How to Invest in Augmented and Virtual Reality

How to Invest in Augmented and Virtual Reality
November 17, 2016

Tim Merel, founder and CEO of Eyetouch Reality and Digi-Capital in Menlo Park, California, points to how consumer computing platforms roll into the industry like ocean waves. Just like a surfer learning to read the latest set, it's also about knowing when the next wave is breaking.


Disruptions to the tech marketplace came first with the advent of computers, then the internet, followed more recently with mobile. He calls virtual reality, augmented reality and mixed reality -- the blending of both -- the fourth wave.


While virtual reality or VR, could be big, Merel and other experts say augmented reality, or AR, and mixed reality will likely be bigger as more businesses start to invest in more immersive technology that will likely take longer to be adopted.


Chris Curran, chief technologist at PricewaterhouseCoopers in Dallas, says according to his company's 2016 Global Digital IQ Survey (which included more than 2,000 IT and business leaders from 51 countries), 10 percent are making substantial investments in augmented reality and 7 percent in virtual reality.
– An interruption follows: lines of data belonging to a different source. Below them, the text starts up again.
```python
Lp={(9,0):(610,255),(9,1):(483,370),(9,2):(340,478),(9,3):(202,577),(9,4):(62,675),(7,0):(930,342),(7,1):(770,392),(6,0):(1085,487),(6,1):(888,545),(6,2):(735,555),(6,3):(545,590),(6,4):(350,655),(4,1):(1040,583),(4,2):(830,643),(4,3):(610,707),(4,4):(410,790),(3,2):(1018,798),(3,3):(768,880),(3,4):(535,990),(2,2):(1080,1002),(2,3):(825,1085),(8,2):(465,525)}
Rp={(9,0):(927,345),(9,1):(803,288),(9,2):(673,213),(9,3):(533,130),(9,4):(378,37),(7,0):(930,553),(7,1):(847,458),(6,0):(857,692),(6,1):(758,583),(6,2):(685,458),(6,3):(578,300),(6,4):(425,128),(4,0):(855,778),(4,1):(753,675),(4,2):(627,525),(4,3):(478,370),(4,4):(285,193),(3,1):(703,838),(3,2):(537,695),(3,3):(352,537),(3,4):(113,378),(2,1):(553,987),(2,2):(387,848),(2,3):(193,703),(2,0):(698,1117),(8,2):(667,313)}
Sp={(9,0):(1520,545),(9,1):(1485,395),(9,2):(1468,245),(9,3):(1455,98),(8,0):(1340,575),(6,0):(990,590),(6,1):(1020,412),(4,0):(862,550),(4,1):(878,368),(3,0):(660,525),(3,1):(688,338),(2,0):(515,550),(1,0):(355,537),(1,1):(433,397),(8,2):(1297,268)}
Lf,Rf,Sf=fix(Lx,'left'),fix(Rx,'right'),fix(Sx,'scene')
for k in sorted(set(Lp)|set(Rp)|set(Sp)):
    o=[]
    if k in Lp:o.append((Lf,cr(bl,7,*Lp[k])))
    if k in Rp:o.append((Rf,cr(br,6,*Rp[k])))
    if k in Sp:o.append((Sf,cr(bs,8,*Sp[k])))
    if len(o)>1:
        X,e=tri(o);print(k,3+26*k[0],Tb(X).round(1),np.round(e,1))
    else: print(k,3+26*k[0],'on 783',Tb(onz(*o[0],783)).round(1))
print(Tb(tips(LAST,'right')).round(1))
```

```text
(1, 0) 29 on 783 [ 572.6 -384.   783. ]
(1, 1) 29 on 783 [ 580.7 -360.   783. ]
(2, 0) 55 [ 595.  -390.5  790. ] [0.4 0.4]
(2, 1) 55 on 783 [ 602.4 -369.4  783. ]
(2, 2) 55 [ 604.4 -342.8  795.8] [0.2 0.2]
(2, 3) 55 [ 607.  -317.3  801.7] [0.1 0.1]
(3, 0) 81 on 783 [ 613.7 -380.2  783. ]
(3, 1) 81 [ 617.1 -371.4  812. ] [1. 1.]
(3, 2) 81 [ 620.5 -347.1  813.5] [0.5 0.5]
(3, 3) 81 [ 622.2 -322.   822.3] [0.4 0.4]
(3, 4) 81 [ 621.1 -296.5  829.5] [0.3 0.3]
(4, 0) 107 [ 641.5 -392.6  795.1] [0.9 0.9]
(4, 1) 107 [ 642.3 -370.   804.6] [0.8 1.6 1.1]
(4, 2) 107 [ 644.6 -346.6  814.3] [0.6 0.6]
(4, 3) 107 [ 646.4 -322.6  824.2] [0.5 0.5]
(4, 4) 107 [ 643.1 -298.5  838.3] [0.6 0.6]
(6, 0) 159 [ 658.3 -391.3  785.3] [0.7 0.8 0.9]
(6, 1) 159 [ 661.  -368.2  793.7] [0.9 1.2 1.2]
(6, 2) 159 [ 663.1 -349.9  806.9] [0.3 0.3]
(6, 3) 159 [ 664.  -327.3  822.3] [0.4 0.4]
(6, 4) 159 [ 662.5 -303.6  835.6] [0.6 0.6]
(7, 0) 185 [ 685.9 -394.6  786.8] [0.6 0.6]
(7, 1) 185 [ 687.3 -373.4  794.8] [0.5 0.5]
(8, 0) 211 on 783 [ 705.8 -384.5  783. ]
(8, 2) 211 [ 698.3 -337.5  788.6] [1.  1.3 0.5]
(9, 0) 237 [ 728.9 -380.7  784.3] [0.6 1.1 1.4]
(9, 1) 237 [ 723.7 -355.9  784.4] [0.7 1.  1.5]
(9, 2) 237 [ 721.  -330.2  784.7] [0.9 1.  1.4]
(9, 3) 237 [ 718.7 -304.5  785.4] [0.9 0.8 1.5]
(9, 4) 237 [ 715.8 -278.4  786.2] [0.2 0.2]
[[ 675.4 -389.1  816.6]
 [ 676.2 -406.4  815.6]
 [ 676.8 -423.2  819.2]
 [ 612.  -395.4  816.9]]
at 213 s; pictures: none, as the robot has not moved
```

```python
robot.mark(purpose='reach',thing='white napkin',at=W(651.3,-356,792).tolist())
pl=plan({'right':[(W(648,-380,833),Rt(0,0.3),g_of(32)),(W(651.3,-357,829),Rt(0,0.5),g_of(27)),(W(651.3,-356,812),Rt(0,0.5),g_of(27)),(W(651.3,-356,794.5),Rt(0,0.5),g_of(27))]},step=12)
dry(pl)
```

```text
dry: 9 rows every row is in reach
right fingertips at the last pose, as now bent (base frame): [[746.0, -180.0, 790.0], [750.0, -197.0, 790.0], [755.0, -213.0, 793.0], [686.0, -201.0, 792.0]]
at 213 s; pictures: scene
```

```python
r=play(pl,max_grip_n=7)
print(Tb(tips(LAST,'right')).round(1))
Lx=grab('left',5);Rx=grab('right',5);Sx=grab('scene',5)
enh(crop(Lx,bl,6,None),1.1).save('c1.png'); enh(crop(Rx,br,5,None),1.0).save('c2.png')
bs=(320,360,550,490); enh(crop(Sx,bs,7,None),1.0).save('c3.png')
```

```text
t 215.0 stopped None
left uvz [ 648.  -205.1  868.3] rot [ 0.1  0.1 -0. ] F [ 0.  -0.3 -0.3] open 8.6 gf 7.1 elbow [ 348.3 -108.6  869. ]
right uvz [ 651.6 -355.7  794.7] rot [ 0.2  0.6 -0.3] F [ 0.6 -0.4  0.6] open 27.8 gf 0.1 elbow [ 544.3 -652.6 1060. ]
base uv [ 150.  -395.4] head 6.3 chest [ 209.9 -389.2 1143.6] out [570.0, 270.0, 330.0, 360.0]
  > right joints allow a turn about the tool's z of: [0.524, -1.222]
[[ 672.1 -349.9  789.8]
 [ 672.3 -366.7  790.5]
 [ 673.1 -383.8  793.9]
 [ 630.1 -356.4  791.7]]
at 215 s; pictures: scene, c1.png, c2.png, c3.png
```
That investment will likely jump in the next three years to 24 percent in augmented reality and 15 percent virtual reality, Curran says.


"There are number of people who are in the tech industry who see those two things, AR and VR colliding, converging into one kind of device that can do both," says Cosmo Scharf, co-founder of VRLA, a massive virtual and augmented reality expo in Los Angeles.


Scharf says virtual reality, at its most basic form, is about connecting with people on a deeper technological level.


"Think of all the applications you use on your laptop and your smartphone," he says.


The majority are used as different mediums to connect to other people, whether it's sharing photos or videos on Instagram and Facebook, or sending a text message, he says.


"They are different ways of expressing yourself and sharing that with another person, your friends or the world," Scharf says. "That's where VR is heading but on much more profound way because it's immersive by its nature and you feel like you are inside of wherever you want to be. What that means for social applications is huge. We don't quite know what that will look like but those kinds of use cases will be very important."


The business landscape. While VR is mostly focused on the entertainment industry -- think games, videos and theme parks -- some businesses are using it for training and education. That can translate into more hands-on corporate education.


Curran recently worked with an insurance company that was trying to educate conference attendees about what risks they would cover with their insurance. PwC built a virtual reality app that walked prospective customers through a virtual cityscape, where participants could enter buildings, and how much commercial insurance would cost, depending on how tall a building is, the materials it is made of, the type of pedestrian traffic around the building and other factors, Curran says. He suggests investors look at companies such as Samsung Electronics Co. and Sony Corp. (ticker: SNE) that are using gaming platforms for other purposes.


Whereas augmented reality, the blending of the physical and virtual worlds, involves more sensor-based data, such as a factory laying sensors on top of machines, or using AR to help someone drive a truck or navigate an oil field.


"Augmented reality is a more fragmented market in terms of companies building Google Glass and other display technologies," Curran says, pointing to the 2010 release of the London Tube app that first mapped subways in London by overlaying points of interest for iPhone users.


As companies move into this direction, it means bringing more real-time data to the person working with the device to help other employees at the point of need, Curran says.


One example is having a manager walk around with a hands-free device on an industrial floor that sees red, yellow and green on various conveyor belts, and then trouble shoot to high priority red zones. Or it may mean a gas company in New Orleans visualizing a 3D cross section of the Earth with multiple people in the same room working to collaborate, Curran says.